穣と平助に見送られ、ラウル、由奈、成の3人は階段を歩き始めた。
「ねー由奈、どこに行くのー?そろそろ私にも教えてよ。」 成が前を歩く由奈の顔を後ろから覗き込んで言う。 「そんな体勢で歩いてると転ぶから、ちゃんとしな!」 そんな由奈の言葉に成は少し頬を膨らませるも、元の体勢に戻る。 「これから行くところは地球、私の故郷。」 「私、ゆ、由奈の故郷に行けるの!?」 成は目をキラキラと輝かせ、思い切り飛び回り喜びを露わにしている。 「そのちきゅーはどんな星なの?国は何か国ある?シェイラより多いのかな?」 「国はー・・・確か195か国だったかな?言語だけでも不確定事項だけど5000以上とか。」 唖然とする成の顔を見ることもなく由奈はすたすたと歩き続ける。

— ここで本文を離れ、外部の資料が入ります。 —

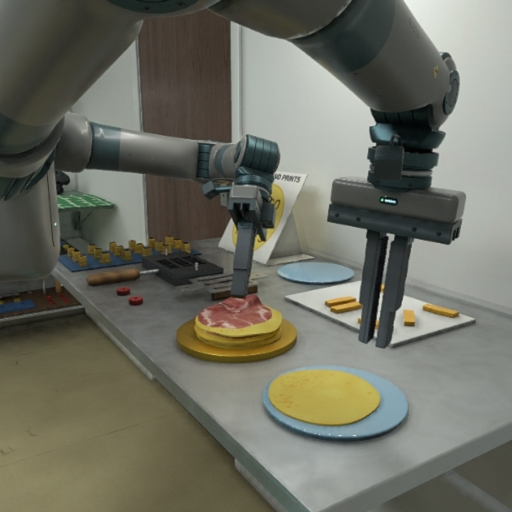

「時に由奈さん、我々の到着地点は決めてあるので?」 ふと思い出したようにラウルが由奈に問う。 「え、到着地点?それって管理局が勝手に決めてるんじゃないの?」 「いえ、管理局は封筒が届いた人間の所に着くよう設定をしているのみで、 それ以外の理由でこちらから他の星へ出向く場合の着地点は 行く人間に任せているようです。行きたい着地点を強く願えば設定は完了です。」 「ふーん・・・でもそれって知らない星だったらどうするの?」 「そういう場合におきましてはお任せコースというのが存在します。」
由奈は着きたい場所が自分にとってどこなのか、考える。 自宅?今更合わせる顔なんてない。 じゃあどこに?好きだったお店でも行こうか?それともディ〇ニーランドでも行く? いやいや・・・仮にも公務で遊びに来てるんじゃないんだから。 でもやっぱり自宅や家族のその後は気になる。 「由奈さん?大丈夫ですか?」 はっとラウルにすぐに返事する由奈。 「あ、うんごめんなさい。ちょっと考え事しちゃって・・・。」 「そうですか・・・おや、彼方に出口が見えてきましたよ。」
あの出口はどこに繋がっているんだろう・・・? 由奈はふと不安になった。